Personal information
- Full name: James Henderson Smith
- Born: 1 April 1893 Bendigo, Victoria
- Died: 3 July 1960 (aged 67) Queenscliff, Victoria
- Original team: Prahran
- Height: 180 cm (5 ft 11 in)
- Weight: 82 kg (181 lb)

Playing career^{1}
- Years: Club / Games (Goals)
- 1915–16: Fitzroy / 6 (0)
- 1922: Geelong / 3 (2)
- Total:  / 9 (2)
- ^{1} Playing statistics correct to the end of 1922.

= Harry Smith (footballer, born 1893) =

Australian rules footballer

James Henderson 'Harry' Smith (1 April 1893 – 3 July 1960) was an Australian rules footballer who played with Fitzroy and Geelong in the Victorian Football League (VFL).

==Family==
Smith was born James Maddock Horatio Smith in Bendigo in 1893, the youngest son of Horatio Fellows Smith (1852–1907) and Frances Louisa Smith, nee Snook (1852–1911). During his adult life, he used the name James Henderson Smith. He married Sarah Todd in 1916.

==Football==
Smith commenced his senior football career with Prahran in 1912 in the Victorian Football Association, before transferring to Fitzroy early in the 1915 season.
He made his Fitzroy debut in his first week at the club, the Round 6 Football Record stating “Stone was an absentee from the Fitzroy team last Saturday. Smith, late of Prahran, filled the vacancy, and for his first game in League football shaped well. He found the slippery ball hard to handle at times.” He played a total of six games over the two seasons he was with Fitzroy, but failed to secure a regular place in the side.

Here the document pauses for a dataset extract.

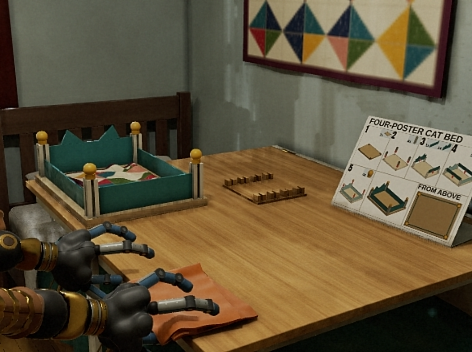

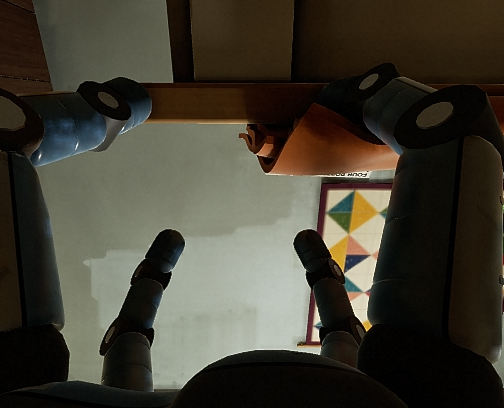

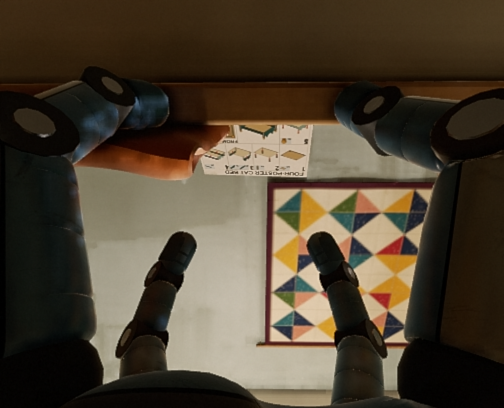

Smith moved to Queenscliff and after becoming a leading player in the Bellarine competition, was invited to train with Geelong in 1922. He played regularly with the Geelong second eighteen but again failed to establish himself in the senior team, making a total of three appearances for Geelong in the VFL.

==Post-football==
Smith and his wife ran a boarding house at 31 Hesse St, Queenscliff for over 30 years. He died in Queenscliff in 1960.